ところがあん摩マッサージ指圧師、はり師、きゅう師、柔道整復師は医師の指示なしに施術が行えるため、実質診断権を持っていると言えるでしょう。法的に診断権は無いので、患者さんの状態を把握して独自で“判断”している、というのが表向きの姿勢。ですから鍼灸師は患者さんにあなたはこの病気ですと断定する(診断する)ことは認められていないのです。じゃあ脈を診たり舌を診たりして腎虚だ肝虚だと言っているいわゆる「証立て」はどうなのだと言われそうですが。言い換えるとこの4つの資格は自分の判断で施術を進めるのか医療機関に送るかを決定しないといけない立場になり得るのです。
独自の判断で患者さんに施術するという実質診断権を法的に認められている以上、鍼灸は医業の一部である。そういう考えがあります。
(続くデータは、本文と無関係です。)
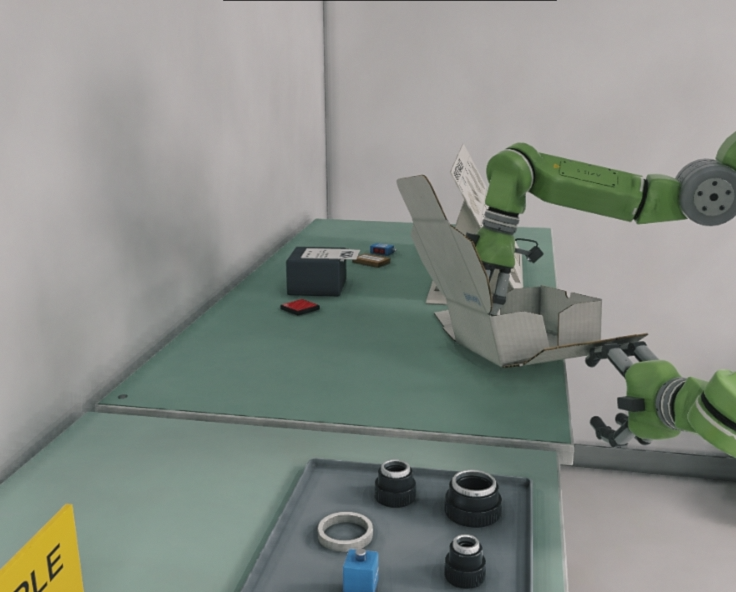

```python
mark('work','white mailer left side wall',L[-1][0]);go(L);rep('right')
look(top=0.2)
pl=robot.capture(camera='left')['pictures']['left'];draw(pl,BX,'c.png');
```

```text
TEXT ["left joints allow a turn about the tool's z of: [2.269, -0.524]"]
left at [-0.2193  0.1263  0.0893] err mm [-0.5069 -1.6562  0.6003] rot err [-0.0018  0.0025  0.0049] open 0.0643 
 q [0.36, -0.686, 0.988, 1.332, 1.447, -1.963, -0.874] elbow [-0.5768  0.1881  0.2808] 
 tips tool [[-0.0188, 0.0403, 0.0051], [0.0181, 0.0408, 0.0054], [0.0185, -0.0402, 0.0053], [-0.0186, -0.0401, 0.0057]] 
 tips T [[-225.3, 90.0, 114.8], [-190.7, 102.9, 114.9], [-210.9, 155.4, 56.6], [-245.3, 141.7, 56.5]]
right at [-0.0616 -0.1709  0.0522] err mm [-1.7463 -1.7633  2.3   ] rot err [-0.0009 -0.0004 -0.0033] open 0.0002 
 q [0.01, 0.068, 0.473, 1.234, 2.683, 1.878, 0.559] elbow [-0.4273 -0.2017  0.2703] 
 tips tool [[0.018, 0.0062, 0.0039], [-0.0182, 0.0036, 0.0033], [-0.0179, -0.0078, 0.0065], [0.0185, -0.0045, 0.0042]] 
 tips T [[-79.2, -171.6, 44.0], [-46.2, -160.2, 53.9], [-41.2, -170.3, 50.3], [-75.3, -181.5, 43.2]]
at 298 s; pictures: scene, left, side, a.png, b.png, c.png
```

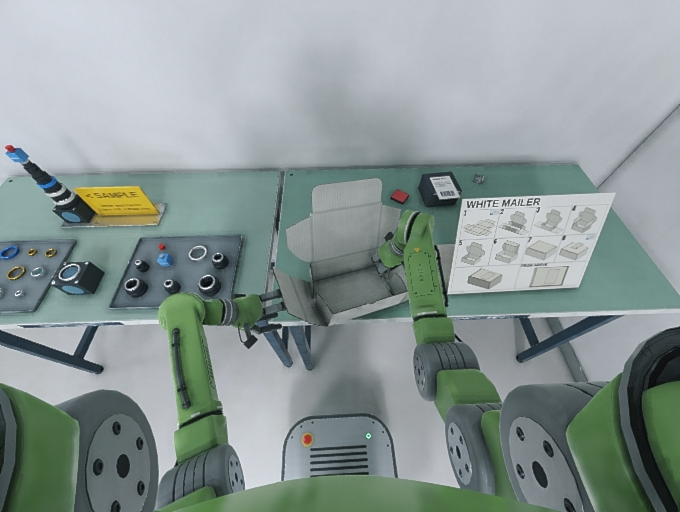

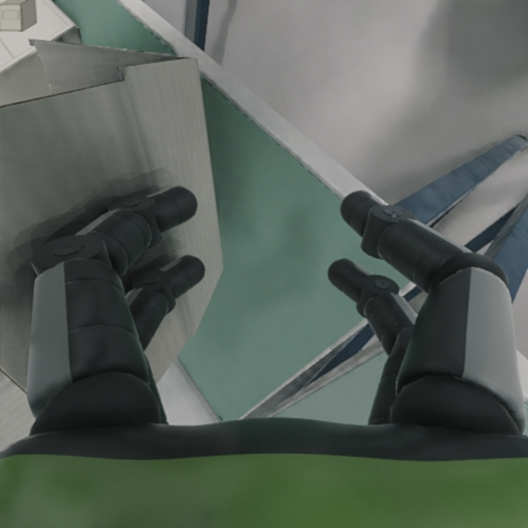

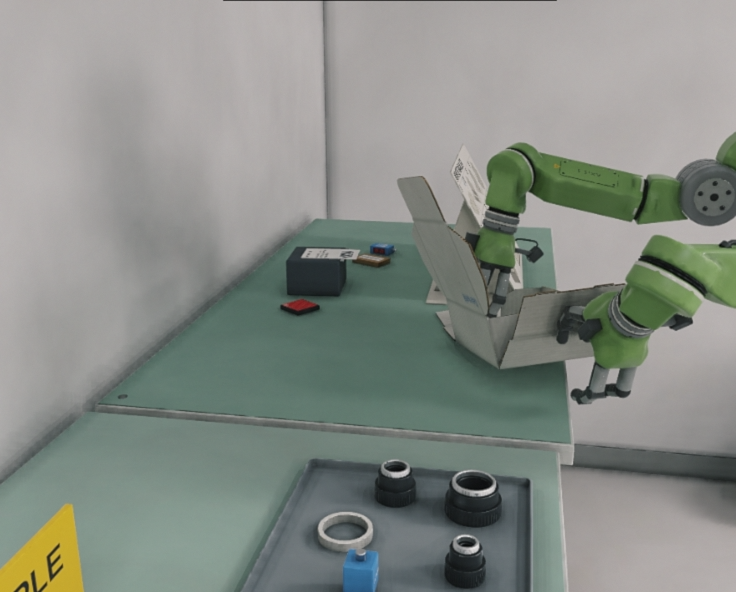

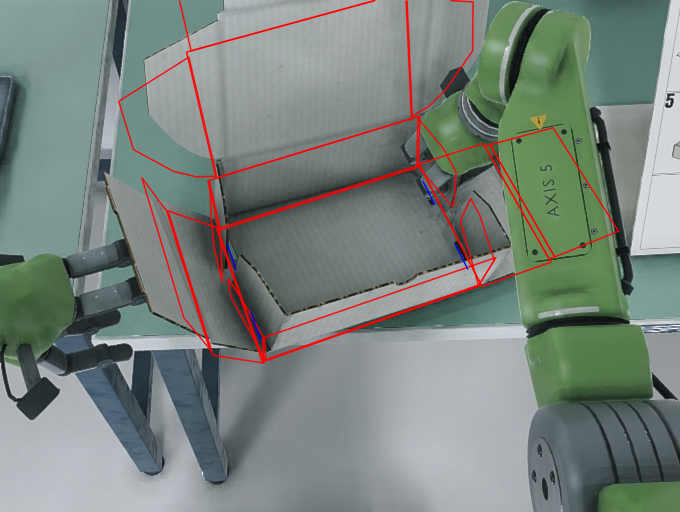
また、件の芦野氏の主張では『あん摩・はり・きゅう・柔道整復等 営業法の解説』(昭和23年発刊)を読めば、あはき法は“鍼灸は医業の一部である”という考えで作られたと言います。しかし、ある時期から厚生省関係者らが「医業の一部」から故意に「医業類似行為」にシフトさせてしまったとも。そうなると元々は医業の一部として鍼灸はあったが、時代が経過して医業とは認められなくなった、というのが正確な表現になるのでしょう。
立法時は医業扱いであったが70年が経過して、医師の行う医行為とは別のものになったというのが実情だと私は考えています。
明治では鍼灸は医師も行うことだったと聞いたことがありますが、現代医学が発展するにつれて鍼灸よりも外科手術や投薬、化学療法といった最先端医療の方に医業は舵を切っていったと言えるでしょう。鍼灸は鍼灸でその間に独自の発展をしていきました。同じ医療ではありますが、得意分野が違います。医師の行う医業とはまた別物だと思いますし、私個人の考えとしては鍼灸(あん摩マッサージ指圧も含めて)は補完医療だと考えています。
また私は柔道整復師でもありますから、むしろ柔道整復術の方が医業の一部という実感があります。脱臼、骨折の徒手整復は整形外科医も行います。柔道整復師は応急処置に限り、脱臼骨折の処置を医師の指示なしに行うことができるのです。
現状、多くの医師が鍼灸をすることはありません。医師の全員が鍼灸をしないわけではありませんが、臨床に取り入れる人はごくわずか。鍼灸に現代医学を追いかける方が重要なことでしょう。だからこそ鍼灸は別の視点から補完できる存在であればいいと考えています。